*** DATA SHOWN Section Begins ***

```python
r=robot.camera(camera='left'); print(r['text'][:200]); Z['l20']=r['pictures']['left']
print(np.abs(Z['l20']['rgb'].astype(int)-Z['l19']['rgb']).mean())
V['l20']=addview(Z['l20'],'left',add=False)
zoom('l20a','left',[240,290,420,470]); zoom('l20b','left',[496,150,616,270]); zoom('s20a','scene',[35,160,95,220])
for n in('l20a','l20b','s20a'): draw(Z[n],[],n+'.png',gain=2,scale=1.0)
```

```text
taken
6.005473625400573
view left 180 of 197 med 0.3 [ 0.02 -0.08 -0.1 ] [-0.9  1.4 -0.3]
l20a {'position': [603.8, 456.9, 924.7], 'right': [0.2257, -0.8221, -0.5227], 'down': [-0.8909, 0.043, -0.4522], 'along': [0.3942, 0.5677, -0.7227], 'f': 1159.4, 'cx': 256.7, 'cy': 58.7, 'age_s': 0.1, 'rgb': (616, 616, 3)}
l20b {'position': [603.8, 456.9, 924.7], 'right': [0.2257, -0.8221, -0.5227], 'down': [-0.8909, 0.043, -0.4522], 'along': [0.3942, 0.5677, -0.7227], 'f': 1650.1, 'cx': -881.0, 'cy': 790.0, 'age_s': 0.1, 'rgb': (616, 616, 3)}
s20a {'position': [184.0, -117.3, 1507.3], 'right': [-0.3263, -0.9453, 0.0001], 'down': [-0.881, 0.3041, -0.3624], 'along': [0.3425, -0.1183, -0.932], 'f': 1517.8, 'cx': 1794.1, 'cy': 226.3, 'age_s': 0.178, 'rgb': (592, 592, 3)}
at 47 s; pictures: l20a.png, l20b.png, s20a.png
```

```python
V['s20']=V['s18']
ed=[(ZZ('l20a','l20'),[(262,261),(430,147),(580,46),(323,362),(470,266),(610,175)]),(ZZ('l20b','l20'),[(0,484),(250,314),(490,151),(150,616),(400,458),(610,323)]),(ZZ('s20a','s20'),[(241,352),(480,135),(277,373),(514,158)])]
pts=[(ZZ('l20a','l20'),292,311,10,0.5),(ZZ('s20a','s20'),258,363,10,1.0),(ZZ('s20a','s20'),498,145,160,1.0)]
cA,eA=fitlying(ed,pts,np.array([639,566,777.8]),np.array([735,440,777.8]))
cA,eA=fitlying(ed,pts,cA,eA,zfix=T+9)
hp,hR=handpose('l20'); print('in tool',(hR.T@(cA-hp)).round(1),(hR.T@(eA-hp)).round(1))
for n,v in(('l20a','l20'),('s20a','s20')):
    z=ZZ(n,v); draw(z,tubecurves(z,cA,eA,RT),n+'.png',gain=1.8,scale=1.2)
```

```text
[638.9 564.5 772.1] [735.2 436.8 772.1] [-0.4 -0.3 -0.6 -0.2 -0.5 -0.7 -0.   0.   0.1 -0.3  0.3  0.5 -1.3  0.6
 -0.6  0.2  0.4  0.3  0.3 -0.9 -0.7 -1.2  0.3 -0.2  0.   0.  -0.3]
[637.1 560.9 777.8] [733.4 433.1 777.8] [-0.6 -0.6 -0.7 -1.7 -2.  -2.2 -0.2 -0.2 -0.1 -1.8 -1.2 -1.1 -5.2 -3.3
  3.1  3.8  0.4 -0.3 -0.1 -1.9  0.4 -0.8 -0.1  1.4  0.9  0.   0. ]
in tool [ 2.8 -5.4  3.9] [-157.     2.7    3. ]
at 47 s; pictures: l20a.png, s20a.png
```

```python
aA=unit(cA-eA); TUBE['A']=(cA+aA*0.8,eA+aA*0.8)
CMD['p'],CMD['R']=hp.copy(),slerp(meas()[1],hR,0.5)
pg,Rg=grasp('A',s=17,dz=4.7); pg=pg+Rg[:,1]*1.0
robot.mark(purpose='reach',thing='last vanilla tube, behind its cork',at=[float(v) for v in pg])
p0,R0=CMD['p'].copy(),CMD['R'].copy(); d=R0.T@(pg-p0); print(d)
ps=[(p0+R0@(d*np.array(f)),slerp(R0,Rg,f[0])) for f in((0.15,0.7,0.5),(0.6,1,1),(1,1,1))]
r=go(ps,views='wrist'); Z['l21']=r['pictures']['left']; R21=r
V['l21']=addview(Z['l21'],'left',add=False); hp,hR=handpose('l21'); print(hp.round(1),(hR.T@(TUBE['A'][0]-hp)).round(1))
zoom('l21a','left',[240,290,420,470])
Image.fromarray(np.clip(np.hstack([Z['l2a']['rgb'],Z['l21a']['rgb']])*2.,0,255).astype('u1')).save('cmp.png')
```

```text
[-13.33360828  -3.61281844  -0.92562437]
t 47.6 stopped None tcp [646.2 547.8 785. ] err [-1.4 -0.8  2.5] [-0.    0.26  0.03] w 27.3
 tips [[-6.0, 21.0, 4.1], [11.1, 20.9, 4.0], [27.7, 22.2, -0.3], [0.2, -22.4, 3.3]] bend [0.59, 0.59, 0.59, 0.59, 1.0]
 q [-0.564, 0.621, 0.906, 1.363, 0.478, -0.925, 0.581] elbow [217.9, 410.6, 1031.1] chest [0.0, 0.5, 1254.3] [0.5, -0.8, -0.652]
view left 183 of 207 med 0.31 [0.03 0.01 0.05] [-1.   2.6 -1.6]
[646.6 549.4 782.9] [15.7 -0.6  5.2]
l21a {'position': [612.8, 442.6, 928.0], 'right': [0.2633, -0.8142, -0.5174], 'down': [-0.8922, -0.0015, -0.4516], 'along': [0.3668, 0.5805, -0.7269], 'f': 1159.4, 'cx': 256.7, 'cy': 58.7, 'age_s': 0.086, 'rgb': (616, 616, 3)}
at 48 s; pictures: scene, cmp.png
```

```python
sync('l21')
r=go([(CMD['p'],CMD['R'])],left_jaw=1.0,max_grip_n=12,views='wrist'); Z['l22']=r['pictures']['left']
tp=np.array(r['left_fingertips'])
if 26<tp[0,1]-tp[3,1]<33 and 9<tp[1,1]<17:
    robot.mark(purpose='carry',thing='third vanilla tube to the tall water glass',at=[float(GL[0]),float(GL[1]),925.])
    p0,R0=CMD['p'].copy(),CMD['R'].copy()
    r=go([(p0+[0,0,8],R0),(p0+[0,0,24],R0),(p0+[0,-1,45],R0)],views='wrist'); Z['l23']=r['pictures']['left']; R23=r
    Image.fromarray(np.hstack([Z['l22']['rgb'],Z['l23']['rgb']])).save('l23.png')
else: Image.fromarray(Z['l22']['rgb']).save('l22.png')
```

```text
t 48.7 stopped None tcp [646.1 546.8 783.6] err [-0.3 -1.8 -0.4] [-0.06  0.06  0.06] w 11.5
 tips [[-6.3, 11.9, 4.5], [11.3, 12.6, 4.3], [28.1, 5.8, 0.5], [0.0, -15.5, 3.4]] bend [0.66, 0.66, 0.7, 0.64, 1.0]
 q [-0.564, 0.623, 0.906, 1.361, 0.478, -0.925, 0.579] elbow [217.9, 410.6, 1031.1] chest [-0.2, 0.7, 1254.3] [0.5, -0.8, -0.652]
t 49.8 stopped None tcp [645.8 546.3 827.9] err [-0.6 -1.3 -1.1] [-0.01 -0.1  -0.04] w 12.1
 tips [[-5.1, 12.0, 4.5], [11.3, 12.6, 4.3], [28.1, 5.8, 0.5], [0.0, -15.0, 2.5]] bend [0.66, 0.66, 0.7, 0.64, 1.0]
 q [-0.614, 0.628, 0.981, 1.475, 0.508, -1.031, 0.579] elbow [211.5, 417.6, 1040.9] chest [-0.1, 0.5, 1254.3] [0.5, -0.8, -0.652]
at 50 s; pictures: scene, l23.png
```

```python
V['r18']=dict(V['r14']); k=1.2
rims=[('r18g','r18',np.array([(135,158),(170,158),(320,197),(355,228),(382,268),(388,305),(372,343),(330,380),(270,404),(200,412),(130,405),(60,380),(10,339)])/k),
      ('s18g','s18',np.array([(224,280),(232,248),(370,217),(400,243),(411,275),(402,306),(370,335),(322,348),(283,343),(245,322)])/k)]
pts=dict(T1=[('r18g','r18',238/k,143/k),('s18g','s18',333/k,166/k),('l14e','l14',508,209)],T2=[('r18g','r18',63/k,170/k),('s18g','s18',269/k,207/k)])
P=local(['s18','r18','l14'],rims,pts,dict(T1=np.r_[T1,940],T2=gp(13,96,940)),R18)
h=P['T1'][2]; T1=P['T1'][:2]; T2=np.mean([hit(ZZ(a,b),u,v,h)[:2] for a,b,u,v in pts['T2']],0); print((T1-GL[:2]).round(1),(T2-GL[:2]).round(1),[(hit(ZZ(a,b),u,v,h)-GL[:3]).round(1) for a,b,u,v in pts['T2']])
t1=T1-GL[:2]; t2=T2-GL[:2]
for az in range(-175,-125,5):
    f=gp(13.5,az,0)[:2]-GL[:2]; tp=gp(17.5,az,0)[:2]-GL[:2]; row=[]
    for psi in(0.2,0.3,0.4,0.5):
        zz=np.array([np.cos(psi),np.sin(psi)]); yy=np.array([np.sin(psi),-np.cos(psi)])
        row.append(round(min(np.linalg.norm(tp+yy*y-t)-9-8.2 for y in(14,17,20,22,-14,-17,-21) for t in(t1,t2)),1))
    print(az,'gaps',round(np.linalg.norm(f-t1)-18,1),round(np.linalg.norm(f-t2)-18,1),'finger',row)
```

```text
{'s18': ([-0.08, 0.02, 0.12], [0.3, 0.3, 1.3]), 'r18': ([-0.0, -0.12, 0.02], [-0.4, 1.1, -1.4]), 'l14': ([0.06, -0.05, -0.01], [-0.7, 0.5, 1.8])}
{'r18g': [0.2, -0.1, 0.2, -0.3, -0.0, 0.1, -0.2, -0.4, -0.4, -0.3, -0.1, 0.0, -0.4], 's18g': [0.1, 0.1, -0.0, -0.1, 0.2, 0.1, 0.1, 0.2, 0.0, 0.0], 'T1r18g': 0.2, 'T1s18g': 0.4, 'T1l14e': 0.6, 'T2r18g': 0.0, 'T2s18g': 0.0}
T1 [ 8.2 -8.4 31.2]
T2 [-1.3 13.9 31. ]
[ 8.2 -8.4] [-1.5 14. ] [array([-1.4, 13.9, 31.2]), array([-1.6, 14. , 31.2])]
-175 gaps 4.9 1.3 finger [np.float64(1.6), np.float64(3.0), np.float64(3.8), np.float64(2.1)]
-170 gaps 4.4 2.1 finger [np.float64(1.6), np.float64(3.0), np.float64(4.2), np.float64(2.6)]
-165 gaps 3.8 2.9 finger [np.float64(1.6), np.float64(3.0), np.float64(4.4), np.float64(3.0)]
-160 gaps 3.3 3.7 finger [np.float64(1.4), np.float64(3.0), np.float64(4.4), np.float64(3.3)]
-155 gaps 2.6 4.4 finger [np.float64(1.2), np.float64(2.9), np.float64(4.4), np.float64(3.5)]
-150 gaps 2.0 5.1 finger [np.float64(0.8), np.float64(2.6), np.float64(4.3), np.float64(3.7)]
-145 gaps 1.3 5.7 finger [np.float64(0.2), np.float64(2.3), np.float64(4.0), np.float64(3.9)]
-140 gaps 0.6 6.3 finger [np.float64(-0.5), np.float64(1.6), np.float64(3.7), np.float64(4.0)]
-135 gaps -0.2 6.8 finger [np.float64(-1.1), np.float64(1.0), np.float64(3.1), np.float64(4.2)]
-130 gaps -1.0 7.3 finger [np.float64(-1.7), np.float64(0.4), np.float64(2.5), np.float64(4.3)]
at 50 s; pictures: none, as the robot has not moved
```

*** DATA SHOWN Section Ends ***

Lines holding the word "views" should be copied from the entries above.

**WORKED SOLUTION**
r=go(ps,views='wrist'); Z['l21']=r['pictures']['left']; R21=r
r=go([(CMD['p'],CMD['R'])],left_jaw=1.0,max_grip_n=12,views='wrist'); Z['l22']=r['pictures']['left']
    r=go([(p0+[0,0,8],R0),(p0+[0,0,24],R0),(p0+[0,-1,45],R0)],views='wrist'); Z['l23']=r['pictures']['left']; R23=r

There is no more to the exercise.